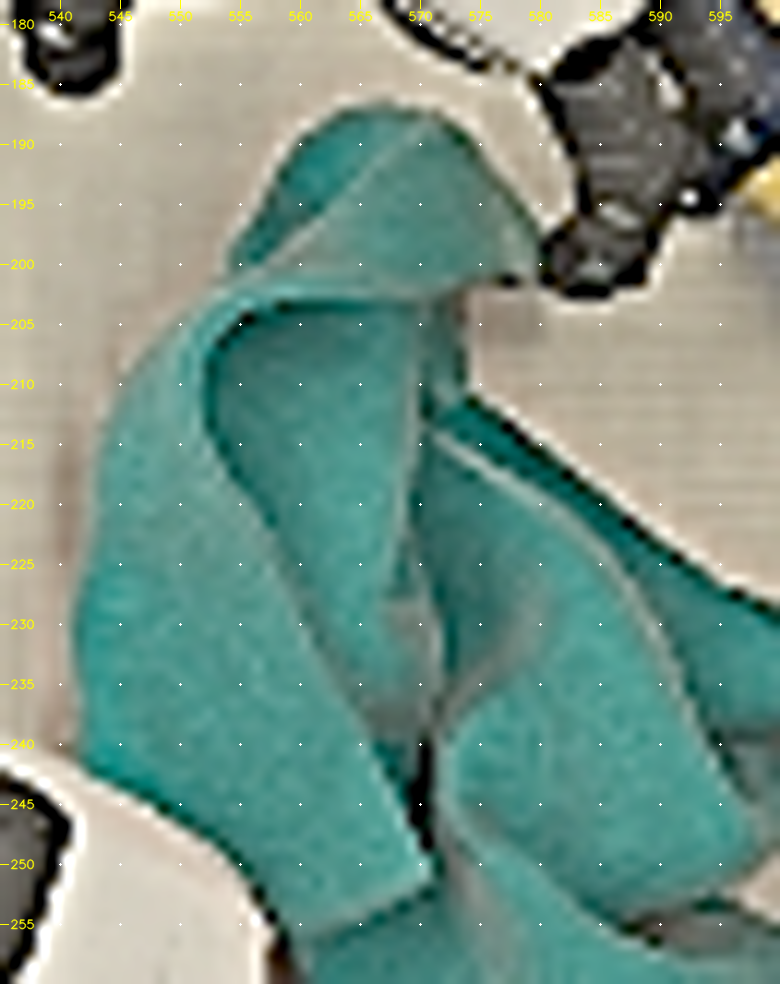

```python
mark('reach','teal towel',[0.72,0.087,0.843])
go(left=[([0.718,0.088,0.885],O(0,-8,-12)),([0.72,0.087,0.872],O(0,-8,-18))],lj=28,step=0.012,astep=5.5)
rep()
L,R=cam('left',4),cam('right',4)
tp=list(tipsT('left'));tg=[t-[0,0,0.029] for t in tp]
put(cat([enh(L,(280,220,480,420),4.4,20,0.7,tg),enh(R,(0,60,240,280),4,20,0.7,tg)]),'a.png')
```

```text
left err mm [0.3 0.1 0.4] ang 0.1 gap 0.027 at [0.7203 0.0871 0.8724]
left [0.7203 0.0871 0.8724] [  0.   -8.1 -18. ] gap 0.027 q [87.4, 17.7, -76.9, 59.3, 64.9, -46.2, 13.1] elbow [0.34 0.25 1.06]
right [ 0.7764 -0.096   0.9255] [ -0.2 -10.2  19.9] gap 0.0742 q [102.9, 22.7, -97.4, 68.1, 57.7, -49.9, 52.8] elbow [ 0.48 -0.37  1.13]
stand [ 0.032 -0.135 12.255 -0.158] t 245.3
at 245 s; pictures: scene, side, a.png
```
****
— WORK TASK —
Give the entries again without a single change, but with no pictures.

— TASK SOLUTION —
```python
mark('reach','teal towel',[0.72,0.087,0.843])
go(left=[([0.718,0.088,0.885],O(0,-8,-12)),([0.72,0.087,0.872],O(0,-8,-18))],lj=28,step=0.012,astep=5.5)
rep()
L,R=cam('left',4),cam('right',4)
tp=list(tipsT('left'));tg=[t-[0,0,0.029] for t in tp]
put(cat([enh(L,(280,220,480,420),4.4,20,0.7,tg),enh(R,(0,60,240,280),4,20,0.7,tg)]),'a.png')
```

```text
left err mm [0.3 0.1 0.4] ang 0.1 gap 0.027 at [0.7203 0.0871 0.8724]
left [0.7203 0.0871 0.8724] [  0.   -8.1 -18. ] gap 0.027 q [87.4, 17.7, -76.9, 59.3, 64.9, -46.2, 13.1] elbow [0.34 0.25 1.06]
right [ 0.7764 -0.096   0.9255] [ -0.2 -10.2  19.9] gap 0.0742 q [102.9, 22.7, -97.4, 68.1, 57.7, -49.9, 52.8] elbow [ 0.48 -0.37  1.13]
stand [ 0.032 -0.135 12.255 -0.158] t 245.3
at 245 s; pictures: scene, side, a.png
```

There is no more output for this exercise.